Daarnaast zal geen zekerheid vooraf worden verstrekt indien sprake is of kan zijn van vermoedens over betrokkenheid bij activiteiten als witwassen, steekpenningen, ernstige vermogensdelicten en/of terrorismefinanciering of een internationale boycot. Mocht de Belastingdienst, bijvoorbeeld bij het vaststellen van de aangifte of een eventueel boekenonderzoek, stuiten op de hiervoor genoemde activiteiten, dan zal de Belastingdienst deze melden bij andere overheids- en toezichtsinstanties, zoals het Openbaar Ministerie, de Nationaal Coördinator Terrorismebestrijding, de Autoriteit Financiële Markten, en De Nederlandsche Bank.

Vraag 12 en 13

Wordt in het onderzoek van het kabinet naar de mogelijkheid om Libische tegoeden en bezittingen in Nederland te bevriezen ook Oilinvest betrokken?
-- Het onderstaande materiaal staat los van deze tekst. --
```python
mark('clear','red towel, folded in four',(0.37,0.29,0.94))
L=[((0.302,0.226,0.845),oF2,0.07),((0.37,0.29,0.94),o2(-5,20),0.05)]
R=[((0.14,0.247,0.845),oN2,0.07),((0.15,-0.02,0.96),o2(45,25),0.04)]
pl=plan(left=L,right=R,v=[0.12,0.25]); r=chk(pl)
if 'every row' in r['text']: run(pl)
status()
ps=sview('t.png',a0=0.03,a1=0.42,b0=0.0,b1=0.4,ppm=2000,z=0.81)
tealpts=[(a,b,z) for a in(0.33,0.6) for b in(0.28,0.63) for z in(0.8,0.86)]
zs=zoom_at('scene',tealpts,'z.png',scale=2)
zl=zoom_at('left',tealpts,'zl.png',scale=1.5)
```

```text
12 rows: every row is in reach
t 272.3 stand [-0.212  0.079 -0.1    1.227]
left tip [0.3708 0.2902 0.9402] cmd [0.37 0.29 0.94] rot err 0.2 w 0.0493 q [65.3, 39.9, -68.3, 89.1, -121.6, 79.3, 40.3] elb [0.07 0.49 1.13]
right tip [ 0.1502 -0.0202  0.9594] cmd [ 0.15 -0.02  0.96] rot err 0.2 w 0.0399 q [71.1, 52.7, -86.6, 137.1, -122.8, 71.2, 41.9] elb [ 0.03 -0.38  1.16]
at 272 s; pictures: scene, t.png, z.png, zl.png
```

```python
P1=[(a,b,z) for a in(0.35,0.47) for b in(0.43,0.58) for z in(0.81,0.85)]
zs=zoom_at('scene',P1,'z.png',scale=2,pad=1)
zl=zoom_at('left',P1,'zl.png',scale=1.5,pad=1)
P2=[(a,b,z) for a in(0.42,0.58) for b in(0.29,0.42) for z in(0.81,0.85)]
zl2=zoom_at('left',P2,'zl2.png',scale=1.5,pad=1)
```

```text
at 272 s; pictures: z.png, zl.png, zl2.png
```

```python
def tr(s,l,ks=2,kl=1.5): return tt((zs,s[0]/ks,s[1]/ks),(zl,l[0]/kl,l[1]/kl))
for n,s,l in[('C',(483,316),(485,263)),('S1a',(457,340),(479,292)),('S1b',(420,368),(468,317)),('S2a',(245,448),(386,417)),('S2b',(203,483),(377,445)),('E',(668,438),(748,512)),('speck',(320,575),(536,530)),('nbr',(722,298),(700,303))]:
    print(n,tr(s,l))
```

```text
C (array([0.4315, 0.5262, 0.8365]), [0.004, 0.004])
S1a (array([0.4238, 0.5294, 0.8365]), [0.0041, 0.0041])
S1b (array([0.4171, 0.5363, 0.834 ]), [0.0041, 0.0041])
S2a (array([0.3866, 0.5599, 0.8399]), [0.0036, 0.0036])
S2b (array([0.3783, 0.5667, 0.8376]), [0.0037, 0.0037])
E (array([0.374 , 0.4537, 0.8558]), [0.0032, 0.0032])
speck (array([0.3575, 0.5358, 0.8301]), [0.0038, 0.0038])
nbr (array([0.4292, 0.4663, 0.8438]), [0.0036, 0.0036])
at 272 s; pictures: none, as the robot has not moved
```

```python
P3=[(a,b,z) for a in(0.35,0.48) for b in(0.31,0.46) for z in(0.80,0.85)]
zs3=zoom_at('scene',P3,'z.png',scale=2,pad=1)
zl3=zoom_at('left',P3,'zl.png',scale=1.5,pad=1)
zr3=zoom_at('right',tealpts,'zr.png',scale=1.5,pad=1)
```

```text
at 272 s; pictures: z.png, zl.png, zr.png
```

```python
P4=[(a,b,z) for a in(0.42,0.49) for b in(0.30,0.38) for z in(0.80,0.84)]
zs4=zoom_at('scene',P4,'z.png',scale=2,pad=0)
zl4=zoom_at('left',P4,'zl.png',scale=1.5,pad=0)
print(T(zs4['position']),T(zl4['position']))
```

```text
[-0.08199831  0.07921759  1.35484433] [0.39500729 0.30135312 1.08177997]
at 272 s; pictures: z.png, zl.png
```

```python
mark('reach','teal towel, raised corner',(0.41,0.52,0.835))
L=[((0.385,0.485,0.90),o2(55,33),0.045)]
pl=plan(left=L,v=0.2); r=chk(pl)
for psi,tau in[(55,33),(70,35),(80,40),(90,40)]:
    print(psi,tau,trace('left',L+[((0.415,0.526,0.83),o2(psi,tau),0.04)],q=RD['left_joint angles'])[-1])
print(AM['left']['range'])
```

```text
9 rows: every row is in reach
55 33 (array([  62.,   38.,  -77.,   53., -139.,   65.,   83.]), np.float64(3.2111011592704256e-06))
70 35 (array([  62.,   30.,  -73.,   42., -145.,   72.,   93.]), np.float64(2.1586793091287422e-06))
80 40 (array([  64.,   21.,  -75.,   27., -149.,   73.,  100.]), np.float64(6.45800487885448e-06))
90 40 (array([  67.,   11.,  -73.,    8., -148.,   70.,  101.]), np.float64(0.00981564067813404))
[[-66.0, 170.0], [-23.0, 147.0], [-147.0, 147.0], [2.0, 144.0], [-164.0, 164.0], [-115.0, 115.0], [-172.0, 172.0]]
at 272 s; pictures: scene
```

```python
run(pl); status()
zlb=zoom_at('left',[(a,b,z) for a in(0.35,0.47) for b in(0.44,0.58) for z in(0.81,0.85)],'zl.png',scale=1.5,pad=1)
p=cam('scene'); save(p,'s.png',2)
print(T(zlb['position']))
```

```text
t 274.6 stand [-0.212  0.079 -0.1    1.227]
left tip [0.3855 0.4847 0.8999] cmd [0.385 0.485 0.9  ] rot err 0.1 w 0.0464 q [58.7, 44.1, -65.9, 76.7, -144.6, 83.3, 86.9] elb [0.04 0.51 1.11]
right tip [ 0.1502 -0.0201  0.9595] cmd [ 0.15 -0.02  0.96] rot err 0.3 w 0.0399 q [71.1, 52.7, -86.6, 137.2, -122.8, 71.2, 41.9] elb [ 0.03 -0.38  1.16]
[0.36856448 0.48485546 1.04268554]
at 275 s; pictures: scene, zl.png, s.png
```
Wat zou het bevriezen van bezittingen concreet betekenen voor Oilinvest?

Bent u bereid om in Europees verband te pleiten voor niet alleen het bevriezen van tegoeden, maar ook van bezittingen van het Libische regime?

Antwoord 12 en 13

De VN en de EU hebben de tegoeden en bezittingen van belangrijke Libische staatsentiteiten, waaronder de Centrale Bank van Libië, de Libyan Foreign Bank en de Libyan Investment Authority (LIA) en National Oil Corporation (NOC) bevroren. Reden voor deze bevriezing is de controle die de Libische president Qaddafi en de aan hem gelieerde personen op deze entiteiten uitoefenen.

Het besluit om de tegoeden en bezittingen van deze entiteiten te bevriezen heeft vanzelfsprekend ook gevolgen voor EU-bedrijven, zoals Oilinvest, waarin de LIA, de NOC of andere geliste personen en entiteiten een belang hebben. Artikel 6bis van EU-verordening 204/2011 stelt dat de bevriezing van de tegoeden en bezittingen van de eigenaren van dergelijke EU-bedrijven (die zelf niet gelist zijn) geen beletsel vormt om wettig zaken te blijven doen. Wel zullen dergelijke bedrijven maatregelen moeten treffen om te voorkomen dat deze zakelijke activiteiten ertoe leiden dat geliste personen en entiteiten over tegoeden of economische middelen kunnen beschikken.

Dat het onder de Verordening mogelijk blijft om zakelijke activiteiten te continueren neemt niet weg dat Nederland waar mogelijk nauwkeurig zal toezien dat de Verordening stipt wordt nageleefd door de Oilinvest groep in Nederland. In dat kader heeft Oilinvest het Ministerie van Financiën laten weten bereid te zijn maatregelen te treffen die kunnen waarborgen dat de Oilinvest groep de Verordening getrouw naleeft. Eén van die maatregelen zou zijn beperking van de invloed van de (directe en indirecte) aandeelhouders.

Toelichting:

Deze vragen dienen deels ter aanvulling op eerder vragen terzake van de leden Irrgang en Van Bommel (beiden SP), ingezonden 25 februari 2011 (vraagnummer 2011Z03922), en van het lid Braakhuis (GroenLinks), ingezonden 25 februari 2011 (vraagnummer 2011Z03923).


X Noot
1

«Libiers in Nederland voor belastingen», de Volkskrant, 25 februari 2011.

X Noot
2

Kamerstukken 32 629 t/m 32 633.

X Noot
3

Veel van deze succesvolle pijlers zijn inmiddels door andere landen, maar ook in EU richtlijnen overgenomen.